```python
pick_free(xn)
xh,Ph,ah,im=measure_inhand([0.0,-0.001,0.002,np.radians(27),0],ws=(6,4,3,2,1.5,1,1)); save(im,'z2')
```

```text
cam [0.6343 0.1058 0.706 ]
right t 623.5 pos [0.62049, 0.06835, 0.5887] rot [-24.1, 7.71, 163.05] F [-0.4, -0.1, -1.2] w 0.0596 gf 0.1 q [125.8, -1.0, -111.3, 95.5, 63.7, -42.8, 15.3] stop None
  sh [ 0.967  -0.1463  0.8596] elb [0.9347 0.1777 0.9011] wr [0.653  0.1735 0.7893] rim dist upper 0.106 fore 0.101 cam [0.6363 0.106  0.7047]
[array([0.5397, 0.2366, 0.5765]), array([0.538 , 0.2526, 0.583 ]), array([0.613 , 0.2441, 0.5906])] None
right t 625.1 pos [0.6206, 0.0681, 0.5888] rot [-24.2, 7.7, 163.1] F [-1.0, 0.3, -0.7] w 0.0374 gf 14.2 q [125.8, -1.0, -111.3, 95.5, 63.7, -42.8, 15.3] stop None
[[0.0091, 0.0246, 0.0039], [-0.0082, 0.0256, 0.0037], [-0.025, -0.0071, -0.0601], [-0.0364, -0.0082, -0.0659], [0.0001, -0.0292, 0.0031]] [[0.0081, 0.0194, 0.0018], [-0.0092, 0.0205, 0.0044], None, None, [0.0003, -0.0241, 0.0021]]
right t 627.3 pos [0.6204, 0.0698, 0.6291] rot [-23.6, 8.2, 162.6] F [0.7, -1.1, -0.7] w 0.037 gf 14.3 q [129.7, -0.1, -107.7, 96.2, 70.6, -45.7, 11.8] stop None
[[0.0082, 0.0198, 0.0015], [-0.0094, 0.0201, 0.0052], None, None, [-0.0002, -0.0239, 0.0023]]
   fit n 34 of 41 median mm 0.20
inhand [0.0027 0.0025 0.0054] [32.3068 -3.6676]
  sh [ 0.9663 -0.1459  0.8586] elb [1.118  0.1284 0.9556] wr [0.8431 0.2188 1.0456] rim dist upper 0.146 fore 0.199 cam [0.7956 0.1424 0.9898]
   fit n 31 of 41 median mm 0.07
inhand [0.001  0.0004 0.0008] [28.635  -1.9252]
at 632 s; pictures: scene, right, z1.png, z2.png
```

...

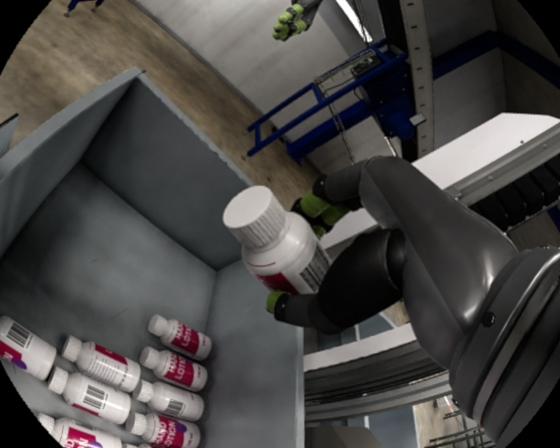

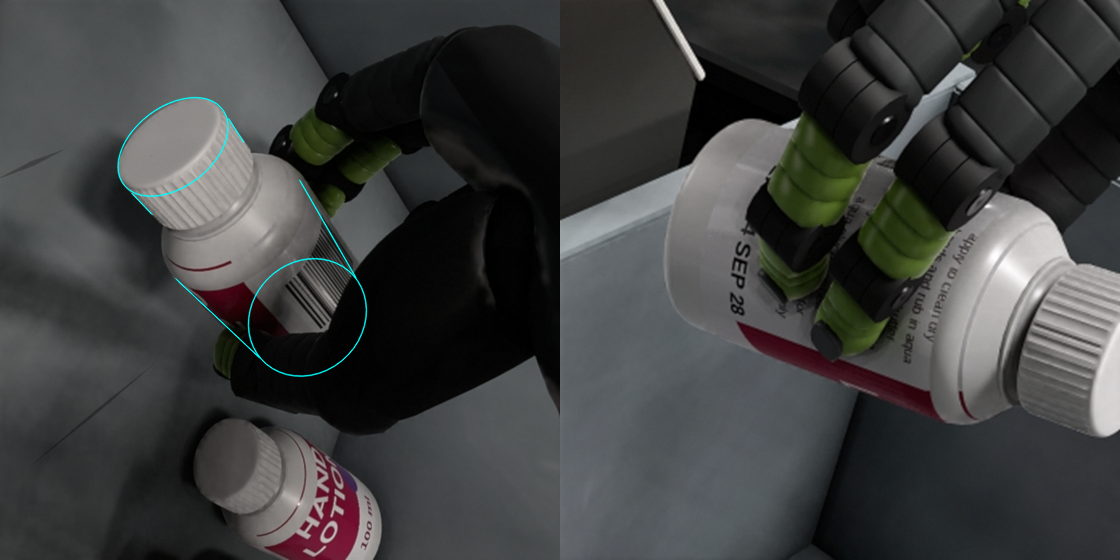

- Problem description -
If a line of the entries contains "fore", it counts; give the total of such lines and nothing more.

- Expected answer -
2